We don't realize that many of them who are not mentally ill or addicts work low paying jobs – McDonald's, Walmart – and live in shelters, under freeway overpasses, on subways or couch surf.
Some of these people once worked in well paying jobs that no longer exist, or in whole industries which no longer exist, at least physically within the borders of the United States.
These men and women and their children are homeless because they can't afford housing, not because they are lazy or addicts or mentally ill.
America cut its housing programs years ago, driven by the same supply side economics theology that brought us reduced federal regulation and enforcement of environmental, health, fiancial, and humane slaughter regulations.
That brought us Enron, Agriprocessors massive humane slaughter law violations, Bernard Madoff, the economic collapse that began in 2008, and the suffering many are experiencing today.
There is no excuse for the government's failures in this crisis, and anyone who takes Jewish law seriously should view Eric Cantor, John Boehner, Paul Ryan, and their cohort for what they are – people who are acting immorally and amorally.
Our friends on the other side of the isle, including the president, have an agenda that is often more closely aligned with halakha on this issue.
But the president's aloofness and is his political incompetence have made a bad situation much worse than it had to be.
Now is not the time to be cutting food stamps or reducing medicare benefits. It is also not the time to be laying off public sector workers.
There are too many people hurting and there are too many people who are one paycheck away from homelessness.
They are there through no fault of their own.

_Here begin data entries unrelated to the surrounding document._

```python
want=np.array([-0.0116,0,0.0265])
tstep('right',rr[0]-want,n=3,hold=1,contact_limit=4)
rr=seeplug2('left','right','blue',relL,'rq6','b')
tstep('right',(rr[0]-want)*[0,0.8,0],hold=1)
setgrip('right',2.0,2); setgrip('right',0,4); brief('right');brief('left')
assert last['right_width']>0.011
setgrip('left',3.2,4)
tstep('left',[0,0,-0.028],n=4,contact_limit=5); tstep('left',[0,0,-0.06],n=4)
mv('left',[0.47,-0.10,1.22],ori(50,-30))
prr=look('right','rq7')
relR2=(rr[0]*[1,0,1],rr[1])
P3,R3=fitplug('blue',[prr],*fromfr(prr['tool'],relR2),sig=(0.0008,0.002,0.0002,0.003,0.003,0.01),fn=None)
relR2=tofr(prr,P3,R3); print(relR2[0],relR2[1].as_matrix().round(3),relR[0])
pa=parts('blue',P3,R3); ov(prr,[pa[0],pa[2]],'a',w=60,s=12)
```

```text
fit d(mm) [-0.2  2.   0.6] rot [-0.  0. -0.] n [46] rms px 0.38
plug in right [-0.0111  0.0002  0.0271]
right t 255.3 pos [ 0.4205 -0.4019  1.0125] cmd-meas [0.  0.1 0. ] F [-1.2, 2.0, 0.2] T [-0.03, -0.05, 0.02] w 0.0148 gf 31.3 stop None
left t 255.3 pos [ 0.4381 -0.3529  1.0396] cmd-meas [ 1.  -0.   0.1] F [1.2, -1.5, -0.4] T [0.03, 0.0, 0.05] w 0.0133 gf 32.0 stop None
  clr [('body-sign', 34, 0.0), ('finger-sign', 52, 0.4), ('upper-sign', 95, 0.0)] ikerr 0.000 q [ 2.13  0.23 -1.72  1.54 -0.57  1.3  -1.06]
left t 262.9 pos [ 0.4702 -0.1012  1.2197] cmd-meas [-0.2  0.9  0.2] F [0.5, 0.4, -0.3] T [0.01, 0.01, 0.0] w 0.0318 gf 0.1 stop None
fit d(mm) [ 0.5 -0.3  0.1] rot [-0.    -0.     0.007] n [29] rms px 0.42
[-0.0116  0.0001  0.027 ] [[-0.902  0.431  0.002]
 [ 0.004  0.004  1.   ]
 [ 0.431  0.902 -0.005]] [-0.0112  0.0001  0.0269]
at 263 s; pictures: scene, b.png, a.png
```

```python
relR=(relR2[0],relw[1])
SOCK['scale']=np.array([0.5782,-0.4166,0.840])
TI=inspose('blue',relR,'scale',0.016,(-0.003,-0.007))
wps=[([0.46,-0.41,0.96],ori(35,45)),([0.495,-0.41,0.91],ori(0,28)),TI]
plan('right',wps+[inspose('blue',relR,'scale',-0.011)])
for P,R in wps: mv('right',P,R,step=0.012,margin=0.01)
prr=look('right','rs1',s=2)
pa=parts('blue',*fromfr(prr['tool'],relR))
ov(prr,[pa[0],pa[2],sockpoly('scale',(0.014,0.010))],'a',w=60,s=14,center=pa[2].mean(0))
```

They are there because America decided to fight two large overseas wars without raising taxes to pay for them, and because an American president and his administration decided not to enforce much of the financial and other regulation already on the books. And they're poor because Wall Street has for decades decided the best way to make money is the Mitt Romney way – take over a company, fire as many (or more) employees as possible, and sell the "revitalized" company for a profit made almost entirely on the backs of the workers who built that company.
These people are poor because they were downsized, Romney-ed, outsourced, and bankrupted out of their jobs, and the jobs they can now get involve flipping burgers part time for $8 an hour without benefits.
Our government is failing them.
But our own non-Orthodox community is also failing the Jewish poor.
The Jewish Federations need to be called to task for their refusal to seriously address the issue of poor Jews – Jews who need help now but who often can't get it because, thanks to the Federations, almost none exists.
On their own, the Federations' leaders will never feel shame for not helping these poor Jews, and they will never change without being pressured to do so, and being forced to acknowledge poor American Jews exist and need their help.